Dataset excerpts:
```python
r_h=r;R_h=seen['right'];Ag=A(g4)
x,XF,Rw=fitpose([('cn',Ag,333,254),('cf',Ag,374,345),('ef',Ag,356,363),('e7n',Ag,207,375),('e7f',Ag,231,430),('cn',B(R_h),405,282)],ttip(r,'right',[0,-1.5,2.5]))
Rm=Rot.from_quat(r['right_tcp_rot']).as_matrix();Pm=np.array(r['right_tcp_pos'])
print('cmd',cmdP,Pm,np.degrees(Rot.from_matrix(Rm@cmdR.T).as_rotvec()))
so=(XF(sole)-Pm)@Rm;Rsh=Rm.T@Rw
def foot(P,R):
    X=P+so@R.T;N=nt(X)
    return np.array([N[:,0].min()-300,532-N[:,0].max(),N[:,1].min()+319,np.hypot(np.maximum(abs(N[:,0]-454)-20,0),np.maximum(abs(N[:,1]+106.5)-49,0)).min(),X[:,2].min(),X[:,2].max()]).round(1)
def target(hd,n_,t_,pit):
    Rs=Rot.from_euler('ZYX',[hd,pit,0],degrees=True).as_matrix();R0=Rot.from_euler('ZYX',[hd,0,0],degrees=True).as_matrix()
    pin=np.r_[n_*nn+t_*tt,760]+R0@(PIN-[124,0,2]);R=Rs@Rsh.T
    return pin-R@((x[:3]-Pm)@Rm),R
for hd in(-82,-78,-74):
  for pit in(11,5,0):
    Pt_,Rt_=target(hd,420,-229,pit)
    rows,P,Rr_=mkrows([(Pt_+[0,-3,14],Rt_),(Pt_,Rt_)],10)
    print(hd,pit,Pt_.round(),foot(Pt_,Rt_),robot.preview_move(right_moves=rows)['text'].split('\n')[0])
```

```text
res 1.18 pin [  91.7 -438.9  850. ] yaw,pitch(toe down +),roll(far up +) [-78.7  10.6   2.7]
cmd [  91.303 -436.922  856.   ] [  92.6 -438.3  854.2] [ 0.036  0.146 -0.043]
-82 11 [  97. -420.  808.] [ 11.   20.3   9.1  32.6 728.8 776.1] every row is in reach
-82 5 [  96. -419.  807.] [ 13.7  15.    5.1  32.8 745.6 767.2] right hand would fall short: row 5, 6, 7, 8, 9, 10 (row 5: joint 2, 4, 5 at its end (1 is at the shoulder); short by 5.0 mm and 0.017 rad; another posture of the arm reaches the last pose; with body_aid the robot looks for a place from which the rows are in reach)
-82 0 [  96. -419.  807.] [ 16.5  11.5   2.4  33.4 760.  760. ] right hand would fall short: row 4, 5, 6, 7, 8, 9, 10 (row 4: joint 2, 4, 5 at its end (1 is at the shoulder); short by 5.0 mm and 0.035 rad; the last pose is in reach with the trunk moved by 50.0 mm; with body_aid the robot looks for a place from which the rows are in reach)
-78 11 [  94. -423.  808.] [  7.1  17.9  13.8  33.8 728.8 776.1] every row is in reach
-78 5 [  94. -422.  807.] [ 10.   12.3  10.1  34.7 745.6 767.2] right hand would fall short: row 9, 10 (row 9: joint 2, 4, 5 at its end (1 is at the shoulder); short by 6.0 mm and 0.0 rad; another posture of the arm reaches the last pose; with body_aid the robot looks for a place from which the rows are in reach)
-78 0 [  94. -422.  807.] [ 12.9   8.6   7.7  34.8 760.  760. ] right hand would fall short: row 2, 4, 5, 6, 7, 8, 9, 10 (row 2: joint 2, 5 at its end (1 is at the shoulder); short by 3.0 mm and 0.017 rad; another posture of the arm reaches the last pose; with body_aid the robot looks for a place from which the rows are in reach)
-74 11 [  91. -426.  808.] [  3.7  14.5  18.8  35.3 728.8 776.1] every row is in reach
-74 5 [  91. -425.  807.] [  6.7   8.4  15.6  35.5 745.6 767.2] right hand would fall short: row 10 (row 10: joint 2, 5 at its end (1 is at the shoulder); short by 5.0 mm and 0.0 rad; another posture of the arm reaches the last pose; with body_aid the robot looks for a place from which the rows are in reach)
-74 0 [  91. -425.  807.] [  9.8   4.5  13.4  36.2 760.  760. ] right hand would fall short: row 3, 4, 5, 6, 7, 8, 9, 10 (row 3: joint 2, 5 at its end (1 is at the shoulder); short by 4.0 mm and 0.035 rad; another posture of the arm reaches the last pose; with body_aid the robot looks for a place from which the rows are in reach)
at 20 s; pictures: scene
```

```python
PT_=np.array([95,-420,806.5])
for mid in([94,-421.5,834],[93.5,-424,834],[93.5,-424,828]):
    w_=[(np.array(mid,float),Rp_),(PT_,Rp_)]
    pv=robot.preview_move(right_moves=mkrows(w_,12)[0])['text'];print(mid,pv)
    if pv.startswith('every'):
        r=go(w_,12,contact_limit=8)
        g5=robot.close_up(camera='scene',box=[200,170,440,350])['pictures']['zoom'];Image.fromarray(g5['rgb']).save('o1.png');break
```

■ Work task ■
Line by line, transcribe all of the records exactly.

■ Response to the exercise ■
```python
r_h=r;R_h=seen['right'];Ag=A(g4)
x,XF,Rw=fitpose([('cn',Ag,333,254),('cf',Ag,374,345),('ef',Ag,356,363),('e7n',Ag,207,375),('e7f',Ag,231,430),('cn',B(R_h),405,282)],ttip(r,'right',[0,-1.5,2.5]))
Rm=Rot.from_quat(r['right_tcp_rot']).as_matrix();Pm=np.array(r['right_tcp_pos'])
print('cmd',cmdP,Pm,np.degrees(Rot.from_matrix(Rm@cmdR.T).as_rotvec()))
so=(XF(sole)-Pm)@Rm;Rsh=Rm.T@Rw
def foot(P,R):
    X=P+so@R.T;N=nt(X)
    return np.array([N[:,0].min()-300,532-N[:,0].max(),N[:,1].min()+319,np.hypot(np.maximum(abs(N[:,0]-454)-20,0),np.maximum(abs(N[:,1]+106.5)-49,0)).min(),X[:,2].min(),X[:,2].max()]).round(1)
def target(hd,n_,t_,pit):
    Rs=Rot.from_euler('ZYX',[hd,pit,0],degrees=True).as_matrix();R0=Rot.from_euler('ZYX',[hd,0,0],degrees=True).as_matrix()
    pin=np.r_[n_*nn+t_*tt,760]+R0@(PIN-[124,0,2]);R=Rs@Rsh.T
    return pin-R@((x[:3]-Pm)@Rm),R
for hd in(-82,-78,-74):
  for pit in(11,5,0):
    Pt_,Rt_=target(hd,420,-229,pit)
    rows,P,Rr_=mkrows([(Pt_+[0,-3,14],Rt_),(Pt_,Rt_)],10)
    print(hd,pit,Pt_.round(),foot(Pt_,Rt_),robot.preview_move(right_moves=rows)['text'].split('\n')[0])
```

```text
res 1.18 pin [  91.7 -438.9  850. ] yaw,pitch(toe down +),roll(far up +) [-78.7  10.6   2.7]
cmd [  91.303 -436.922  856.   ] [  92.6 -438.3  854.2] [ 0.036  0.146 -0.043]
-82 11 [  97. -420.  808.] [ 11.   20.3   9.1  32.6 728.8 776.1] every row is in reach
-82 5 [  96. -419.  807.] [ 13.7  15.    5.1  32.8 745.6 767.2] right hand would fall short: row 5, 6, 7, 8, 9, 10 (row 5: joint 2, 4, 5 at its end (1 is at the shoulder); short by 5.0 mm and 0.017 rad; another posture of the arm reaches the last pose; with body_aid the robot looks for a place from which the rows are in reach)
-82 0 [  96. -419.  807.] [ 16.5  11.5   2.4  33.4 760.  760. ] right hand would fall short: row 4, 5, 6, 7, 8, 9, 10 (row 4: joint 2, 4, 5 at its end (1 is at the shoulder); short by 5.0 mm and 0.035 rad; the last pose is in reach with the trunk moved by 50.0 mm; with body_aid the robot looks for a place from which the rows are in reach)
-78 11 [  94. -423.  808.] [  7.1  17.9  13.8  33.8 728.8 776.1] every row is in reach
-78 5 [  94. -422.  807.] [ 10.   12.3  10.1  34.7 745.6 767.2] right hand would fall short: row 9, 10 (row 9: joint 2, 4, 5 at its end (1 is at the shoulder); short by 6.0 mm and 0.0 rad; another posture of the arm reaches the last pose; with body_aid the robot looks for a place from which the rows are in reach)
-78 0 [  94. -422.  807.] [ 12.9   8.6   7.7  34.8 760.  760. ] right hand would fall short: row 2, 4, 5, 6, 7, 8, 9, 10 (row 2: joint 2, 5 at its end (1 is at the shoulder); short by 3.0 mm and 0.017 rad; another posture of the arm reaches the last pose; with body_aid the robot looks for a place from which the rows are in reach)
-74 11 [  91. -426.  808.] [  3.7  14.5  18.8  35.3 728.8 776.1] every row is in reach
-74 5 [  91. -425.  807.] [  6.7   8.4  15.6  35.5 745.6 767.2] right hand would fall short: row 10 (row 10: joint 2, 5 at its end (1 is at the shoulder); short by 5.0 mm and 0.0 rad; another posture of the arm reaches the last pose; with body_aid the robot looks for a place from which the rows are in reach)
-74 0 [  91. -425.  807.] [  9.8   4.5  13.4  36.2 760.  760. ] right hand would fall short: row 3, 4, 5, 6, 7, 8, 9, 10 (row 3: joint 2, 5 at its end (1 is at the shoulder); short by 4.0 mm and 0.035 rad; another posture of the arm reaches the last pose; with body_aid the robot looks for a place from which the rows are in reach)
at 20 s; pictures: scene
```

```python
PT_=np.array([95,-420,806.5])
for mid in([94,-421.5,834],[93.5,-424,834],[93.5,-424,828]):
    w_=[(np.array(mid,float),Rp_),(PT_,Rp_)]
    pv=robot.preview_move(right_moves=mkrows(w_,12)[0])['text'];print(mid,pv)
    if pv.startswith('every'):
        r=go(w_,12,contact_limit=8)
        g5=robot.close_up(camera='scene',box=[200,170,440,350])['pictures']['zoom'];Image.fromarray(g5['rgb']).save('o1.png');break
```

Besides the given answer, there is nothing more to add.